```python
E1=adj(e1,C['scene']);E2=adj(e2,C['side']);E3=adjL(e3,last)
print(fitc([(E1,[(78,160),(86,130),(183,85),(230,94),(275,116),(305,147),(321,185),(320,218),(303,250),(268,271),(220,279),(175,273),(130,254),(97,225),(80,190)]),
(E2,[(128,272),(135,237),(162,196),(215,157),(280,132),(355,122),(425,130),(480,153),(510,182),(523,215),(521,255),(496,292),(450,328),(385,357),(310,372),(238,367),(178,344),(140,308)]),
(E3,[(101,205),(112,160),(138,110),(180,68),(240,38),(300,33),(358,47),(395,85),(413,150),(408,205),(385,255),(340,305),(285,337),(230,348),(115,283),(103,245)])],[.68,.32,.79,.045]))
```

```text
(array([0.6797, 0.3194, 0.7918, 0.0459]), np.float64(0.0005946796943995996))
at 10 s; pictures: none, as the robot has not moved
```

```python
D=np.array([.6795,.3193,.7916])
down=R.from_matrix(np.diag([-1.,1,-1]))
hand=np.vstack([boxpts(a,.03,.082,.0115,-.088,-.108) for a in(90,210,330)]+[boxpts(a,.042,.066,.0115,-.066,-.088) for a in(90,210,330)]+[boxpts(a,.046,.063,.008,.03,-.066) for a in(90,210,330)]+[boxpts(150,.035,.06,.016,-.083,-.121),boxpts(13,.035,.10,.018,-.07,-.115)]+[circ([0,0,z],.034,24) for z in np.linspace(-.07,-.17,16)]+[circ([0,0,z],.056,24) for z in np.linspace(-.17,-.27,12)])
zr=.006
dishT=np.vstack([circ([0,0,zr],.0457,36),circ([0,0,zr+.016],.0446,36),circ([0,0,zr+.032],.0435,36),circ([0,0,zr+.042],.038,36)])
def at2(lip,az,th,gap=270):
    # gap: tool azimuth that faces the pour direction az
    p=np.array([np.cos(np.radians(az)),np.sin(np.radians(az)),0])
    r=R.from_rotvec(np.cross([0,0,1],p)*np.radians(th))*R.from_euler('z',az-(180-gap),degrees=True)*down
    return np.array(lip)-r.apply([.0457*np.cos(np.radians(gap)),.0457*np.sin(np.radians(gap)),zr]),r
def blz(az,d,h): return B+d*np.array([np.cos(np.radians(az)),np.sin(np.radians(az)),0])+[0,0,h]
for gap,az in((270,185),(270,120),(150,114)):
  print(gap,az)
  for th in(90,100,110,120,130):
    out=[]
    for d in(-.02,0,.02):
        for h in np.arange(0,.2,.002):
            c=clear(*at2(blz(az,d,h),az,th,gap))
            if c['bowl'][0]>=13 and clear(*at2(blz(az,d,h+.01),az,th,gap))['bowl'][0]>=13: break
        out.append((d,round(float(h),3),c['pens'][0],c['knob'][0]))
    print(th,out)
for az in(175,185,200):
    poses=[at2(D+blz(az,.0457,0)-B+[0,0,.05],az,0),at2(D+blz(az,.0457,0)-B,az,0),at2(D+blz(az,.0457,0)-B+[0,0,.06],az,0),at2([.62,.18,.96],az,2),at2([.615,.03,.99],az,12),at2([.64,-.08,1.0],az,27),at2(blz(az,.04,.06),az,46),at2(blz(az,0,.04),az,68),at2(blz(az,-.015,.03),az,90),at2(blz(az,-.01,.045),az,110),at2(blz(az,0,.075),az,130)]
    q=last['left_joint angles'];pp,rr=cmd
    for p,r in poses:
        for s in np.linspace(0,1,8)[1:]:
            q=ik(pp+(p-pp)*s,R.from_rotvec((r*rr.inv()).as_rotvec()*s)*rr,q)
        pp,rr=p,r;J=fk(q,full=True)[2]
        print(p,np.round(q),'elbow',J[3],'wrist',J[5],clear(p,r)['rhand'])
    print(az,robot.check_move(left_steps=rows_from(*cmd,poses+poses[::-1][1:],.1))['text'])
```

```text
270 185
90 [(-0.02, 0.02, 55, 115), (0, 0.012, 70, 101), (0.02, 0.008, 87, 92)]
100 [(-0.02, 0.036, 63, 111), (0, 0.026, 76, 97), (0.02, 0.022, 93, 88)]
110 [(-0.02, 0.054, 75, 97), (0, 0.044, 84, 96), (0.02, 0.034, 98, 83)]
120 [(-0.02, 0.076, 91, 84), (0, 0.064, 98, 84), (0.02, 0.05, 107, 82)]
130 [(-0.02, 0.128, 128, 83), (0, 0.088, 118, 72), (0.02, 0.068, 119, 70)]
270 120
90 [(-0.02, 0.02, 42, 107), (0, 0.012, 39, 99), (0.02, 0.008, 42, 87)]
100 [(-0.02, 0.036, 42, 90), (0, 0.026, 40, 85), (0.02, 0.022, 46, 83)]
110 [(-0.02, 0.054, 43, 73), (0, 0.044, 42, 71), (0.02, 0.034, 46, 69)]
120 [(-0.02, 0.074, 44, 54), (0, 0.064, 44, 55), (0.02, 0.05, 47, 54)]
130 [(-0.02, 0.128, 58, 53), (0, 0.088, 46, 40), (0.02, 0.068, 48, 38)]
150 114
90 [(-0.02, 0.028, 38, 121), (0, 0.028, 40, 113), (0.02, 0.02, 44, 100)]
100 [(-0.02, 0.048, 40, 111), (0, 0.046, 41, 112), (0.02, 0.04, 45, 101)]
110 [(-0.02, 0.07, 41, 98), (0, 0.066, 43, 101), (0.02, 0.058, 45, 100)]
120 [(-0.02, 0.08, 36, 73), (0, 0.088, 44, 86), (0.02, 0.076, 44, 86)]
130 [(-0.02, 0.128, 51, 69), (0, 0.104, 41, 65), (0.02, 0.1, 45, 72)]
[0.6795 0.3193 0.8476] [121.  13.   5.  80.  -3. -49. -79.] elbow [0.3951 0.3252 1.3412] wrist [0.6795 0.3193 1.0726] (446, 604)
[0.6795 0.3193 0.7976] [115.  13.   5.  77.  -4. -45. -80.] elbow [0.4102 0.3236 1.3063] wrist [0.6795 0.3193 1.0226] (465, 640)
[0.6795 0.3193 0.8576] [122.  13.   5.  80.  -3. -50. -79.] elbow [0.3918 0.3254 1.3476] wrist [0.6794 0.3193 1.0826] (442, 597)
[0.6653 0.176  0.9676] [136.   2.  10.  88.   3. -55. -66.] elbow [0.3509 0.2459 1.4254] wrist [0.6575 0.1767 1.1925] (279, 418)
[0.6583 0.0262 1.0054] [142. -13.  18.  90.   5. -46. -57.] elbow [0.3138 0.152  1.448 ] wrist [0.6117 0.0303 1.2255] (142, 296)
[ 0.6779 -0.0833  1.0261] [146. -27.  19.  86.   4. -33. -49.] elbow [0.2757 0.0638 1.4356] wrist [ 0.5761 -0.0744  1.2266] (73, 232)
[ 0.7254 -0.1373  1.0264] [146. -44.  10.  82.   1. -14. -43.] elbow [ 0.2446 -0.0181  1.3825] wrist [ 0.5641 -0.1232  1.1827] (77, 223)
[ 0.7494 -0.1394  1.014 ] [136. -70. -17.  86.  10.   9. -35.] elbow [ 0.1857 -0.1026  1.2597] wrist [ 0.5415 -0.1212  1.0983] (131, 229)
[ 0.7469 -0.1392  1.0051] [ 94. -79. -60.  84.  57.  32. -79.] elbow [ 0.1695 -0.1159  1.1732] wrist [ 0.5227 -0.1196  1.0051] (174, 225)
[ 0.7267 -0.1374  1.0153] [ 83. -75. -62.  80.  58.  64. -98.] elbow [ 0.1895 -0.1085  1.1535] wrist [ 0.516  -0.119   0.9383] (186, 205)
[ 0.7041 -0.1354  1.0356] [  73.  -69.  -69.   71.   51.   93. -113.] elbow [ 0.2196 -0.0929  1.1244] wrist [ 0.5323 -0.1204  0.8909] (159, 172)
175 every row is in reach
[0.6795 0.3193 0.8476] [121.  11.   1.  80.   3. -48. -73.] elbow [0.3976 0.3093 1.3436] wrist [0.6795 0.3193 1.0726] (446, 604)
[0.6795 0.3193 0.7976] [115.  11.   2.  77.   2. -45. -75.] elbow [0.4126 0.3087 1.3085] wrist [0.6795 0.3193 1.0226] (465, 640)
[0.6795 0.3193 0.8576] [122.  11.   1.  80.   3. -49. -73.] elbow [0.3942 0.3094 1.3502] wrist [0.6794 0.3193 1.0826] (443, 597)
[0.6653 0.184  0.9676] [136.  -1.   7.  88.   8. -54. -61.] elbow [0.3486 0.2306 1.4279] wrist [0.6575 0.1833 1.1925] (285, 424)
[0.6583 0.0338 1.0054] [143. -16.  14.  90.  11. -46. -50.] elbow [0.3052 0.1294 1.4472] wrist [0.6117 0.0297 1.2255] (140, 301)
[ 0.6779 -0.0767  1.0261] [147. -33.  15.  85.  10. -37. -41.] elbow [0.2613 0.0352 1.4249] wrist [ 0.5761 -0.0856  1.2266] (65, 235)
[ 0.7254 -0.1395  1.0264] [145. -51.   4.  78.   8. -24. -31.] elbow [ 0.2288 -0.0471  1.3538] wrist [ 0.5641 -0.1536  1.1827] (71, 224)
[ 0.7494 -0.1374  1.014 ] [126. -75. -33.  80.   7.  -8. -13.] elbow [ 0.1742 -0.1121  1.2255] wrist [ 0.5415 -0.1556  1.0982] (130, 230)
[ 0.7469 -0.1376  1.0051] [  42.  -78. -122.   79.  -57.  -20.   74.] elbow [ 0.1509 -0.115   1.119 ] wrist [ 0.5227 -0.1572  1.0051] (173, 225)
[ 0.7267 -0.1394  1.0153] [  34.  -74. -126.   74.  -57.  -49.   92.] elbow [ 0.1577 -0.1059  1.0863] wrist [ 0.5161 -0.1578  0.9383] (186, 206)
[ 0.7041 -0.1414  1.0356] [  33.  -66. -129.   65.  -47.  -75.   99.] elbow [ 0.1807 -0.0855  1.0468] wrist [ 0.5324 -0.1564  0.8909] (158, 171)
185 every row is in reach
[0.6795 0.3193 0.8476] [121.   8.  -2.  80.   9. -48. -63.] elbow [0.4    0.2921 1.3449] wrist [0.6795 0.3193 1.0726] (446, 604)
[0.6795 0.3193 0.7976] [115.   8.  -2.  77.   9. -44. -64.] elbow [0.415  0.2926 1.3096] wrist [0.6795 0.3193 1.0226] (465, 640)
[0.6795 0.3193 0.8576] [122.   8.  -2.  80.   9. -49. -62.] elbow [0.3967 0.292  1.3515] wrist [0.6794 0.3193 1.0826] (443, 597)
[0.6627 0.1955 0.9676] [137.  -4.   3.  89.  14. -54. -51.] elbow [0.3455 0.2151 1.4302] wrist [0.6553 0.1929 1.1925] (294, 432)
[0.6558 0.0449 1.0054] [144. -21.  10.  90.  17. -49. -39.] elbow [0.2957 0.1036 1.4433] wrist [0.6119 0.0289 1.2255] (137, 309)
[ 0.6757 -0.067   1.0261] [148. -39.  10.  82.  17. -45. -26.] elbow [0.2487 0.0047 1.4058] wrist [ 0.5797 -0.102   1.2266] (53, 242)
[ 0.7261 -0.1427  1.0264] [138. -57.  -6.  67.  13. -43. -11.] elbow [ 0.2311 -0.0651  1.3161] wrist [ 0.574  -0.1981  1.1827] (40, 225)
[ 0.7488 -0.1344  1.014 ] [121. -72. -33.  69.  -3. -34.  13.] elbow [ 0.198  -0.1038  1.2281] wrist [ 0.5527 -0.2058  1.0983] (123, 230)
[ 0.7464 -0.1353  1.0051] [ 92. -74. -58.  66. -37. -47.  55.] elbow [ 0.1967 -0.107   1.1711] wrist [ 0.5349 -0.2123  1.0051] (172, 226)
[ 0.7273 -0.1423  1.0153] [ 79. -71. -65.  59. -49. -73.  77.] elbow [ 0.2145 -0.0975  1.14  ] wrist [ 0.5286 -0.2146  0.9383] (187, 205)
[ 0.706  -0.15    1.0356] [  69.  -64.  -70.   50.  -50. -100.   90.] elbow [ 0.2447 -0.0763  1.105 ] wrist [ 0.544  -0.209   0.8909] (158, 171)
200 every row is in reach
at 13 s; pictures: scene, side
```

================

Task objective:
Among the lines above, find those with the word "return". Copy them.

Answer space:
    return np.array(lip)-r.apply([.0457*np.cos(np.radians(gap)),.0457*np.sin(np.radians(gap)),zr]),r
def blz(az,d,h): return B+d*np.array([np.cos(np.radians(az)),np.sin(np.radians(az)),0])+[0,0,h]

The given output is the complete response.